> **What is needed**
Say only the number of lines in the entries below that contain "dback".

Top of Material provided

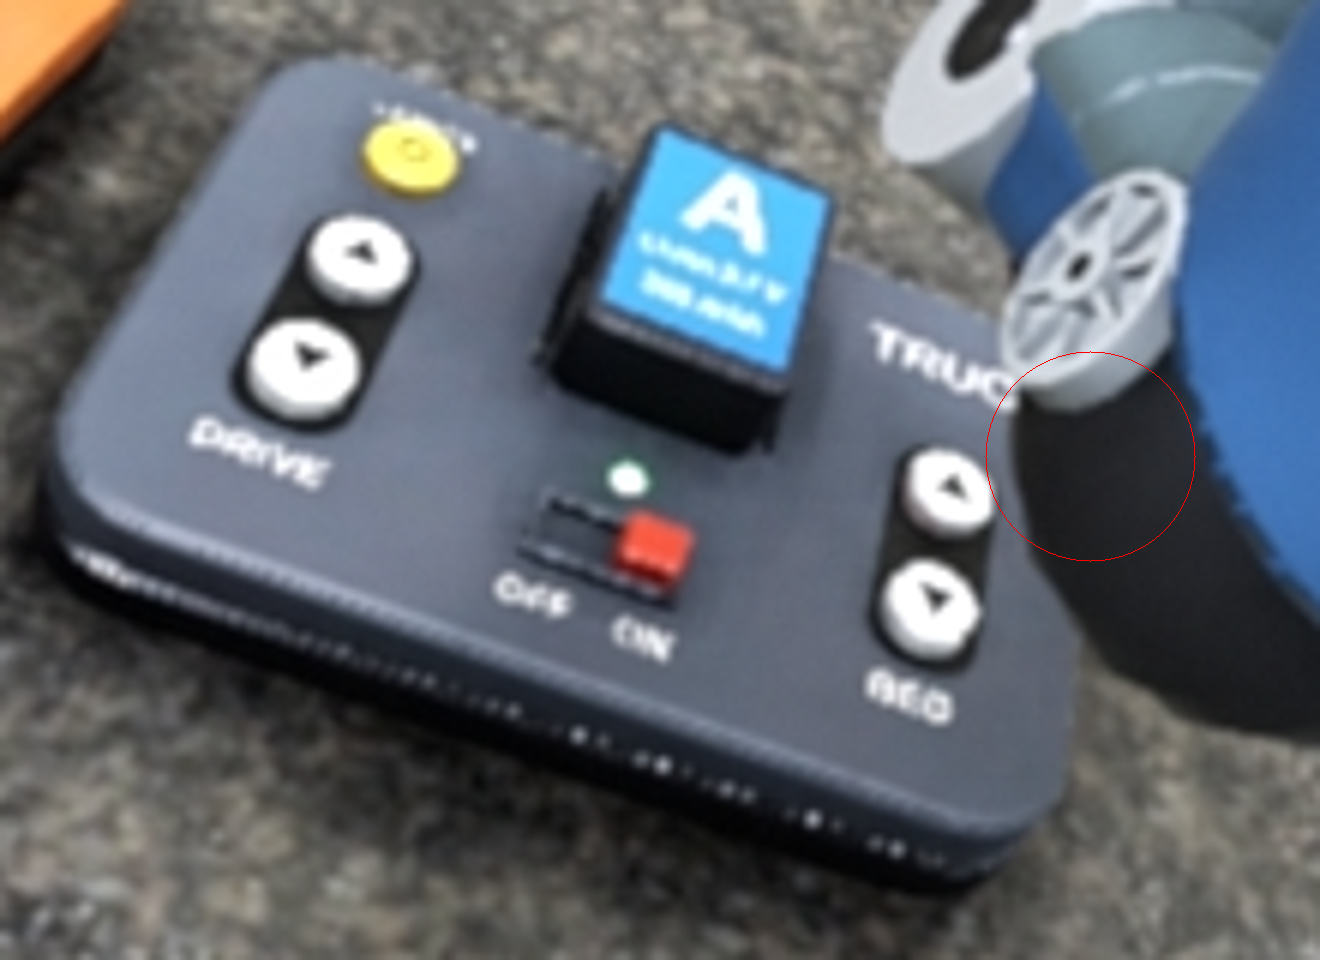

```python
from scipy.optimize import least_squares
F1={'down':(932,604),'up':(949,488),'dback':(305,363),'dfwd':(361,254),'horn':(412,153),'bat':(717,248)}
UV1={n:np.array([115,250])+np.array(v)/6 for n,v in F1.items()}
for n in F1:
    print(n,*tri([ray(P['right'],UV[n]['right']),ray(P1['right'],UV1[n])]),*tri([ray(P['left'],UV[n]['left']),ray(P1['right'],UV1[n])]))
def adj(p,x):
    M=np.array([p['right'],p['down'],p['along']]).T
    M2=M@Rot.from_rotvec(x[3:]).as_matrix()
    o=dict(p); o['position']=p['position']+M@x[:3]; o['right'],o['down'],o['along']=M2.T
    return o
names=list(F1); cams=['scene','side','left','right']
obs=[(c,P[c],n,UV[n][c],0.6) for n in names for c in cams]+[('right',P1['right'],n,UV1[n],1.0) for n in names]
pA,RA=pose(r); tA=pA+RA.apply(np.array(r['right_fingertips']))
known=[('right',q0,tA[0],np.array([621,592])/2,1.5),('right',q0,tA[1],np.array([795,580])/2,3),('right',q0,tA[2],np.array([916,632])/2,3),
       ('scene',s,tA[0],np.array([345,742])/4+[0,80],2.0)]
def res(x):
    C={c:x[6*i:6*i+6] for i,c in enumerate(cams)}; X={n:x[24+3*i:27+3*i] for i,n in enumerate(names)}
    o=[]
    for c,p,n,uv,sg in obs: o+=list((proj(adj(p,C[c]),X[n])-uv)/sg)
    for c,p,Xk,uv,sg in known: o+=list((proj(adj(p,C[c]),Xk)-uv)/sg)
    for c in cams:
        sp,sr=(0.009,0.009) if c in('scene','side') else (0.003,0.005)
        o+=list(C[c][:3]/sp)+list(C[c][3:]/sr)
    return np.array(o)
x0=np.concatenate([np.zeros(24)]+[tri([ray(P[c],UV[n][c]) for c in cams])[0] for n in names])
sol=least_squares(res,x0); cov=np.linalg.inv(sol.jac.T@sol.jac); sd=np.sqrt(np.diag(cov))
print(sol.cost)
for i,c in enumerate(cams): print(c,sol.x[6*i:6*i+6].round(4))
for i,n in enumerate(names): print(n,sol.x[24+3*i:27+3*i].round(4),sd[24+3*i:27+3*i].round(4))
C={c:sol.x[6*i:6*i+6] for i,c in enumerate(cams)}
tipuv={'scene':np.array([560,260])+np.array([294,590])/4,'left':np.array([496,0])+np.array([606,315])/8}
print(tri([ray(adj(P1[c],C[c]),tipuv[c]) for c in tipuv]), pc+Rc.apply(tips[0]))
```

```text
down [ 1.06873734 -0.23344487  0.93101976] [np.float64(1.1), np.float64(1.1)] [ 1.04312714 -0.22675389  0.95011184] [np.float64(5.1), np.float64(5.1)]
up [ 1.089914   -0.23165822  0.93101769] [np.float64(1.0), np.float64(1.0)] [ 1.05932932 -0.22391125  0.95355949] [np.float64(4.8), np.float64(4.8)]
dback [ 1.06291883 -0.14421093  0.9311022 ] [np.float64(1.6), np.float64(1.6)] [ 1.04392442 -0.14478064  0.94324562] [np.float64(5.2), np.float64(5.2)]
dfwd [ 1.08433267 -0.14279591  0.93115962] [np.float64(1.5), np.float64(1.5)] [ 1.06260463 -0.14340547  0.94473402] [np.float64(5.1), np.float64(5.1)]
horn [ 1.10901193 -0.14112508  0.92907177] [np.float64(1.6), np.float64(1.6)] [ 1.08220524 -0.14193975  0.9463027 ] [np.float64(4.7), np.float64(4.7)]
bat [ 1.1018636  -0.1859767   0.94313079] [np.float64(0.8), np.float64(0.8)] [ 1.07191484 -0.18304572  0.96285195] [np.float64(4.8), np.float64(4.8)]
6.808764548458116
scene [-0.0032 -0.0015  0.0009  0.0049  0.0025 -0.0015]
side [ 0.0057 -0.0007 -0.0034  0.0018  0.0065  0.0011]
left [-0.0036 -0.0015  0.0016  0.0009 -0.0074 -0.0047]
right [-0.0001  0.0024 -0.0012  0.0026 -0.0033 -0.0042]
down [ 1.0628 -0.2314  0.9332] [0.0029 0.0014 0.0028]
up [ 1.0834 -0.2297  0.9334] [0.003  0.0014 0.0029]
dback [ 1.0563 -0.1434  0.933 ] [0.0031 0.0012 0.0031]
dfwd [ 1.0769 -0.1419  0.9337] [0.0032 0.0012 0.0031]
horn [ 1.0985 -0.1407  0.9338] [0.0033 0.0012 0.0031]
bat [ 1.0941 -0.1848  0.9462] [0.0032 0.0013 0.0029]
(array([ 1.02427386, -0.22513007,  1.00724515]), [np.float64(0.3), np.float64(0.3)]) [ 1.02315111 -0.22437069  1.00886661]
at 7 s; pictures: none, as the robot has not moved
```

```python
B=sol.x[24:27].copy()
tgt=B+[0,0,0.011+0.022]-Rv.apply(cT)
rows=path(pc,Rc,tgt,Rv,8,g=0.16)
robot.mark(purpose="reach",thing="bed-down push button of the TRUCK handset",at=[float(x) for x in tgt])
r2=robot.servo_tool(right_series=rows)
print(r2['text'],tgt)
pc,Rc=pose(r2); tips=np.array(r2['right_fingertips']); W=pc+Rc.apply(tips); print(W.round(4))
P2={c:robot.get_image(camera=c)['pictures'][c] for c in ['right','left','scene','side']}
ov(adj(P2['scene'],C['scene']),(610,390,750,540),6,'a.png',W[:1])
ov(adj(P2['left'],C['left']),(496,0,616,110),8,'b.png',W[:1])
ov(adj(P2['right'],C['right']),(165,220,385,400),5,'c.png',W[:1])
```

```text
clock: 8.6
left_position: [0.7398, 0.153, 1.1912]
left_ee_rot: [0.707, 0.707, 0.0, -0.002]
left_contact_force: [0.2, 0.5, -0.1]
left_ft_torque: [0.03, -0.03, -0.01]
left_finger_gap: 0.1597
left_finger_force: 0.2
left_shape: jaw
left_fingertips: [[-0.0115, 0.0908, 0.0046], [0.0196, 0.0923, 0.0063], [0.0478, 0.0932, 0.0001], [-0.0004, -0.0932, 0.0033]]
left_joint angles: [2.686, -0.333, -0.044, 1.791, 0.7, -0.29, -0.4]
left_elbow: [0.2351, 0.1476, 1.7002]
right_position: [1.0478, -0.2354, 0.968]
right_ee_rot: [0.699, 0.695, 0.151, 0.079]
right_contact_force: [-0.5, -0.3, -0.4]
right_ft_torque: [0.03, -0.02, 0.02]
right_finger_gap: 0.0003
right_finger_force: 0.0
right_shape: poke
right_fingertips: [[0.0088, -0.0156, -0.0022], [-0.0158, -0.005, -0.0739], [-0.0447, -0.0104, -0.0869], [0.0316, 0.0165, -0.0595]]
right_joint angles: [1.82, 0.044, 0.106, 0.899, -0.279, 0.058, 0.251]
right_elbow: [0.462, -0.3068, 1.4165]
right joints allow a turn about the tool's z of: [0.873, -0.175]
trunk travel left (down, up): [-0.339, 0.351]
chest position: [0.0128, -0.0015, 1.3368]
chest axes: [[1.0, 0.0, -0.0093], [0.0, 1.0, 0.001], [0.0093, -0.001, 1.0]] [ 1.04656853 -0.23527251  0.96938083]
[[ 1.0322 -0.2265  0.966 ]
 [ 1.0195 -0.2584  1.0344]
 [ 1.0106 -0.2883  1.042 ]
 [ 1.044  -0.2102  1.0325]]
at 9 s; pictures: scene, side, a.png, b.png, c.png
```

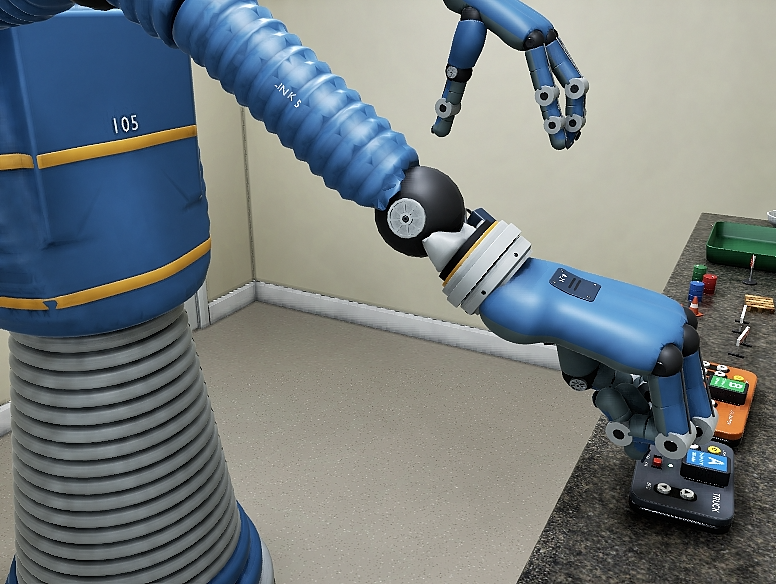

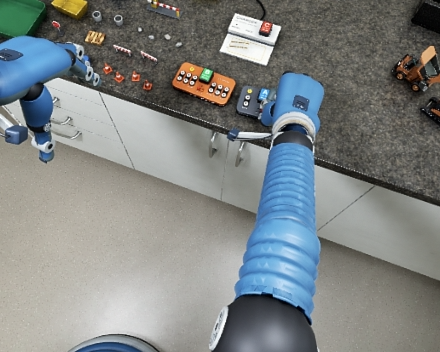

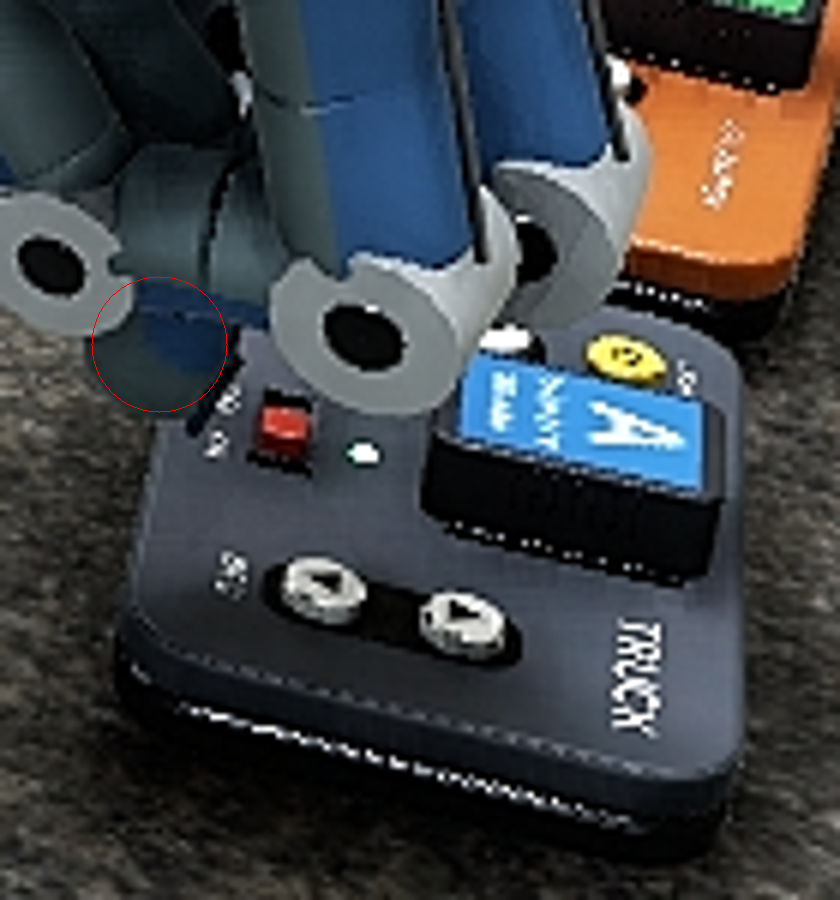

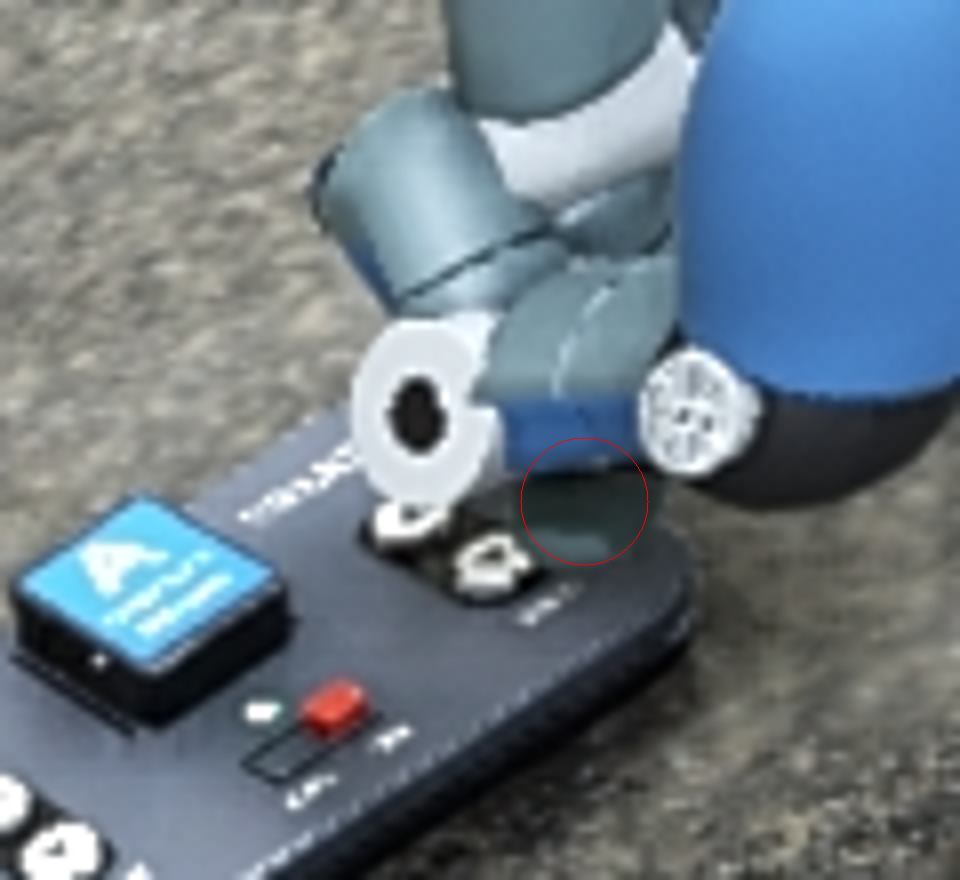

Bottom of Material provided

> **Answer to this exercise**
3